The Friday interview: Mark Kellett, Magnet

14 Dec 2007

Broadband provider Magnet has a €70m capital expenditure plan for Ireland and last week unveiled a 12Mbps business service. Mark Kellett (pictured) is the company’s new CEO.

Your predecessor Vern Kennedy famously said ‘If Irish telecoms was a horse, it would have been taken out and shot years ago.’ Do you agree?
Well, in terms of market dynamics, there aren’t any. The market has a strong incumbent that has no incentive to move the ball of change and connectivity on. Until now arguments have been around speed and penetration and we all harp on about ‘almost’ meeting EU standards. It’s not good enough.

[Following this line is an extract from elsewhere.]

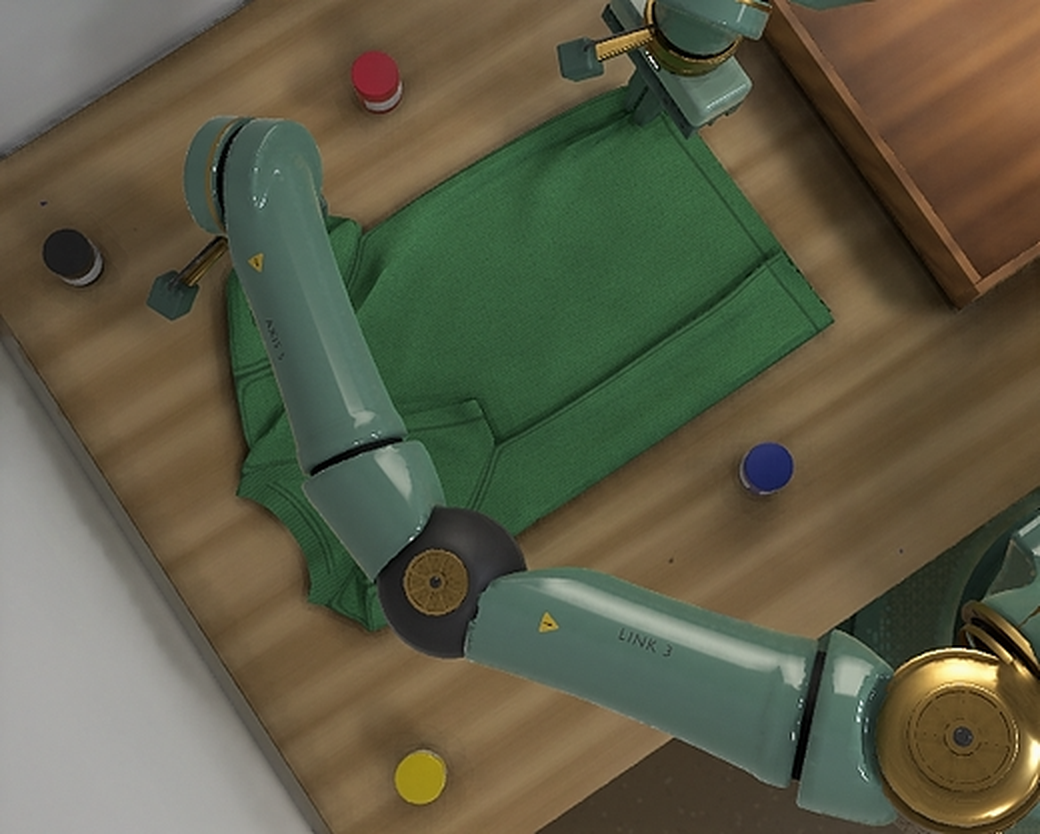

Do you think Ireland is being well served with broadband?
No I don’t. I call it ‘fraudband’. In many cases it’s not real broadband or speed. If you think about the throttle of the Westlink Toll Bridge on the M50, the same can be said of the broadband market. The Irish Government seems to accept fraudband in the same way it accepts the M50 debacle. At a commercial level this doesn’t make sense. Fraudband is no better than standard dial-up. Companies are hiding the real scenario. Some say you can get 1Mbps for 1 cent for example. But are you truly getting 1Mbps? Or are you sharing that with 48 other people? If you are, then that’s fraud.

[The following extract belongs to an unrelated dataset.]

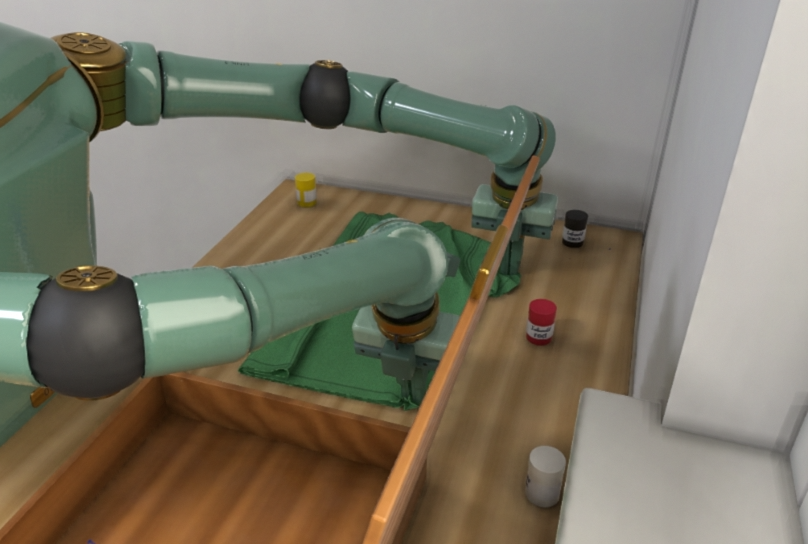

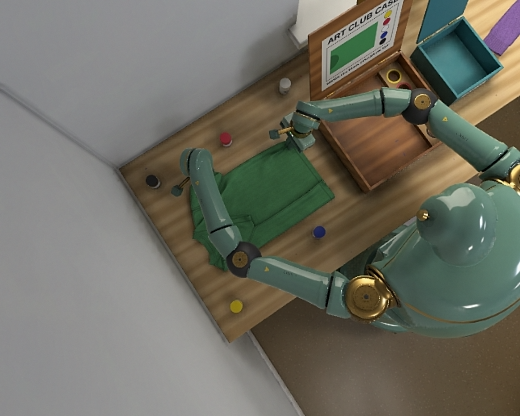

Is it acceptable for Ireland to have a digital divide between the digital haves and the have-nots?
Ireland isn’t going to win itself a place at the world table of the knowledge economy by having hotspots of connectivity. You need a population with access to high-speed broadband and voice products. It’s not acceptable from a Government perspective. Our manufacturing industry has suffered substantially. We’re going to continue to see a leakage of jobs to lower-cost markets. How we differentiate ourselves is not just about building better road networks but also deploying a critically high-speed connectivity network.

What does Magnet intend to do that’s different?
We’ve launched a 12Mbps product for business. There are very few players in the market willing to trundle up connectivity. We’re meeting a tipping point where the questions are moving from connectivity and availability of fraudband to getting an experience of what the web can truly deliver. The average consumer does not realise that what they are getting right now is nothing more than standard dial-up. That will change as people get more experience of Web 2.0 services and will demand more. And not just consumers, but business people too.

What are your investment plans for the Irish market?
We’ve already invested €45m and we’re in the middle of a further €25m investment. A significant proportion has gone into infrastructure. We have our own network, fibre rings and a fibre-to-the-office product. It is the type of investment that will show benefit as the market moves away from the old experience.

Does the Irish market lack vision about the new services coming down the tracks?
It lacks vision about what Web 2.0 services and beyond will bring. We will see convergence between set-top boxes on your TV and online media. The level and pace of that convergence is going to increase dramatically.